ACL 2026 Cutting-Edge Research: Knowledge Vector Approach for Logical Reasoning in Large Language Models

The LEI NLP Lab team from the University of Florida published the paper 'Knowledge Vector of Logical Reasoning in Large Language Models' at ACL 2026, proposing the Knowledge Vector framework. Addressing the black-box problem of reasoning mechanisms in large language models (LLMs), this framework enables precise intervention and enhancement of reasoning capabilities by extracting and manipulating neural network representations corresponding to three reasoning types: deduction, induction, and abduction, providing a new direction for research on LLM interpretability and controllability.

Large language models (LLMs) perform excellently in various natural language processing tasks, but their internal reasoning mechanisms have long been regarded as a 'black box', making it impossible to accurately understand where reasoning capabilities are stored or to perform precise manipulation.

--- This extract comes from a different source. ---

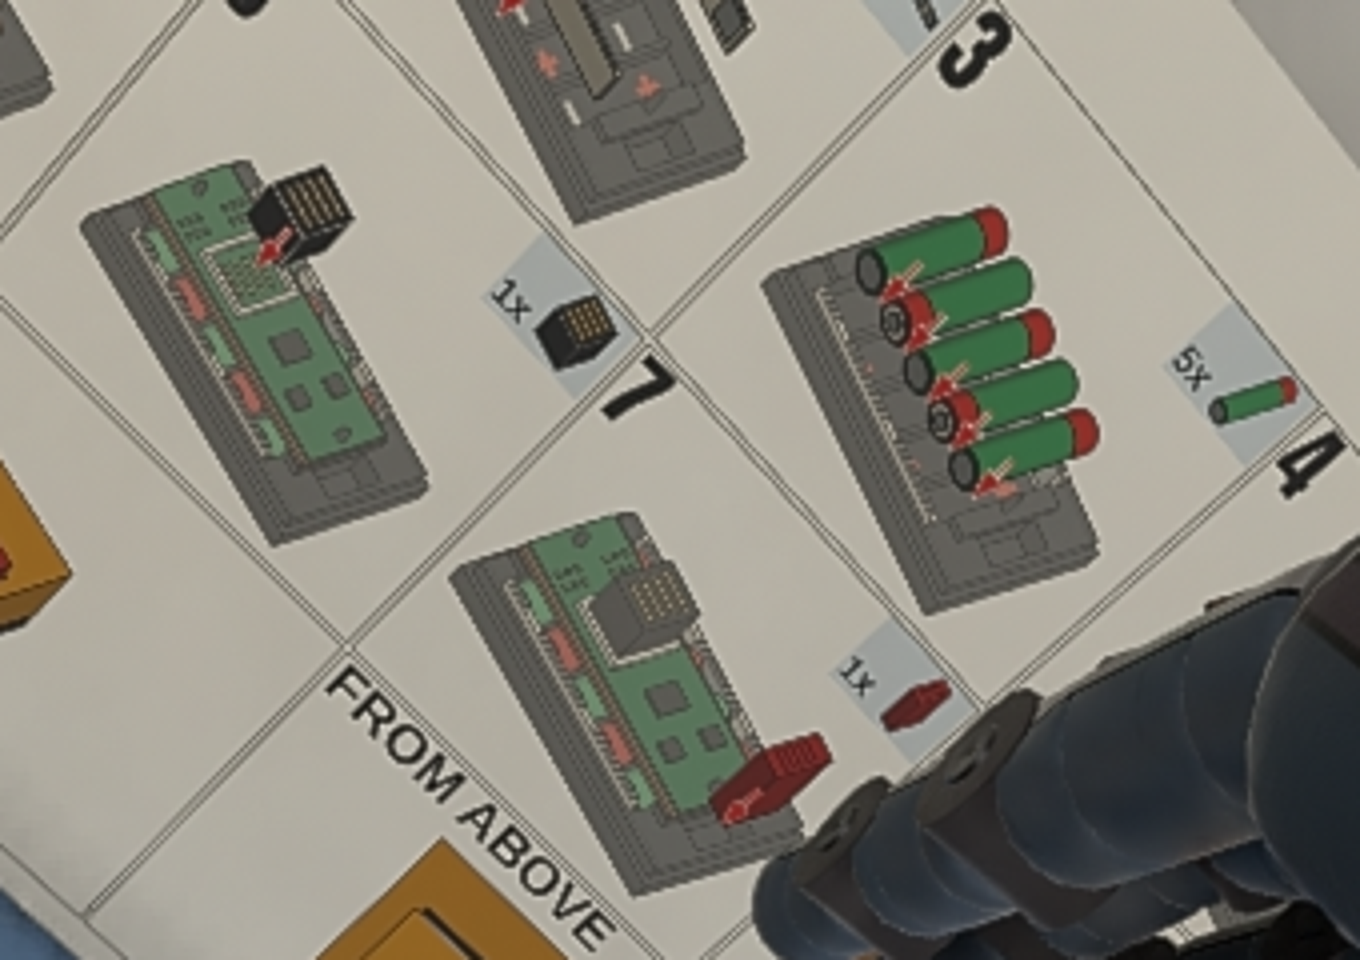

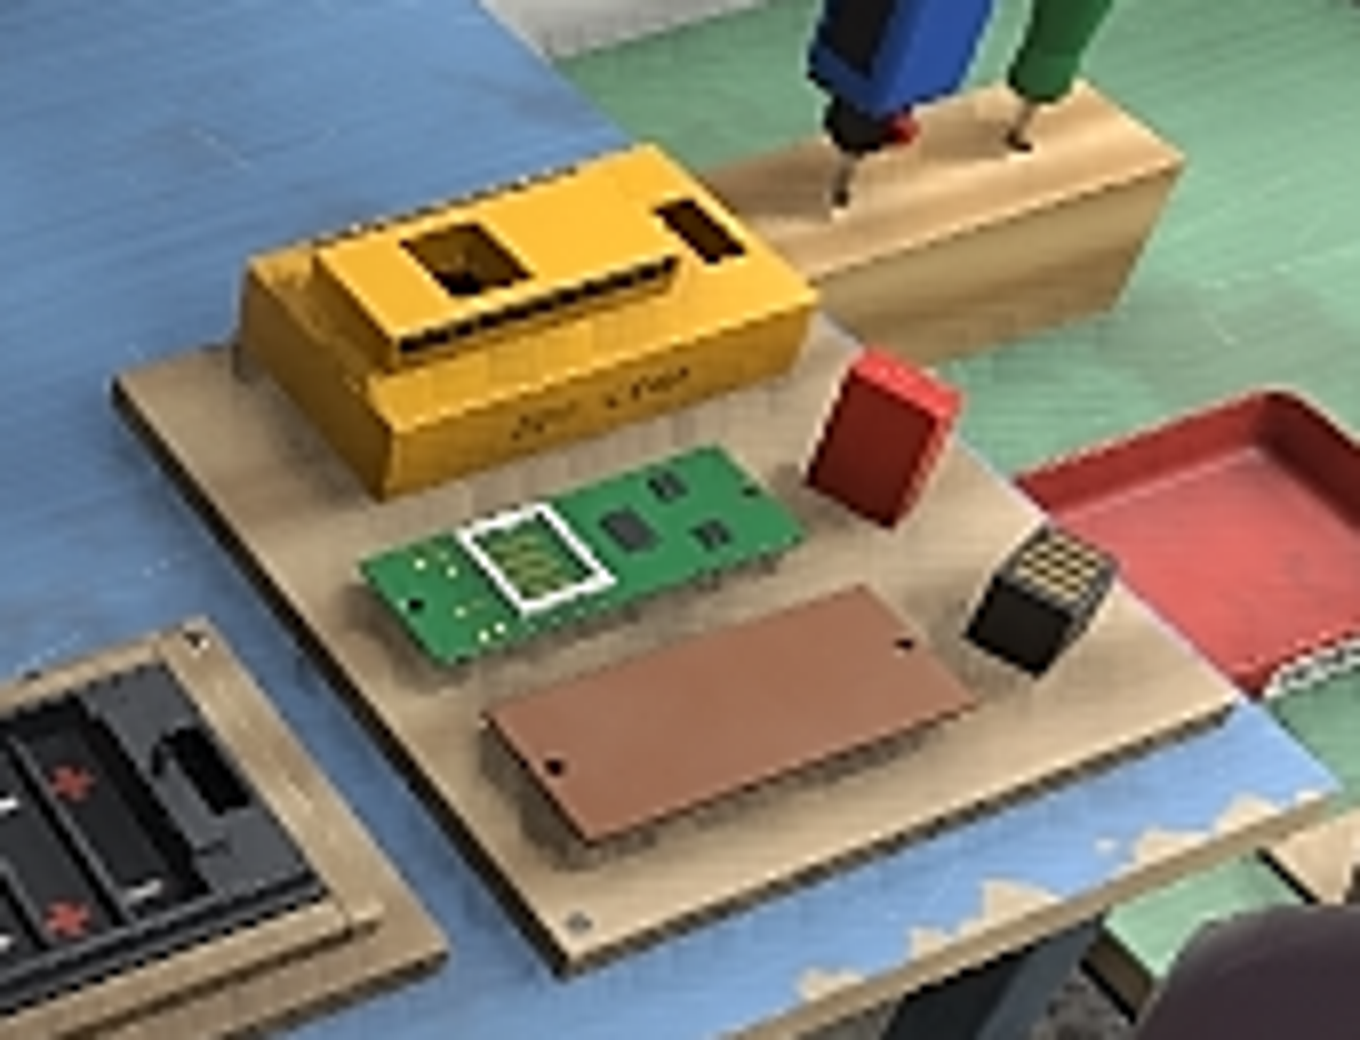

Logical reasoning is the cornerstone of human intelligence, divided into three types: deduction (from general to specific), induction (from specific to general), and abduction (inferring explanations from observations), which is a key step toward achieving artificial general intelligence (AGI).

The core of the Knowledge Vector framework is to identify and separate neural representations of specific reasoning types, consisting of four stages:

1. Activation Extraction: Use JustLogic (deduction), DEER (induction), and ART (abduction) datasets to compare neuron activation differences between correct and incorrect reasoning, and locate reasoning-related neural regions;
2. Naive Vector Training: Train initial knowledge vectors based on activation data, with each reasoning type corresponding to an independent high-dimensional direction vector;
3. SAE Subspace Construction: Introduce a Sparse Autoencoder (SAE) to decompose activations into sparse and interpretable features, and build a fine-grained subspace;
4. Vector Refinement: Use a multi-task optimization strategy to jointly refine vectors, ensuring that the target reasoning capability is enhanced without interfering with other types.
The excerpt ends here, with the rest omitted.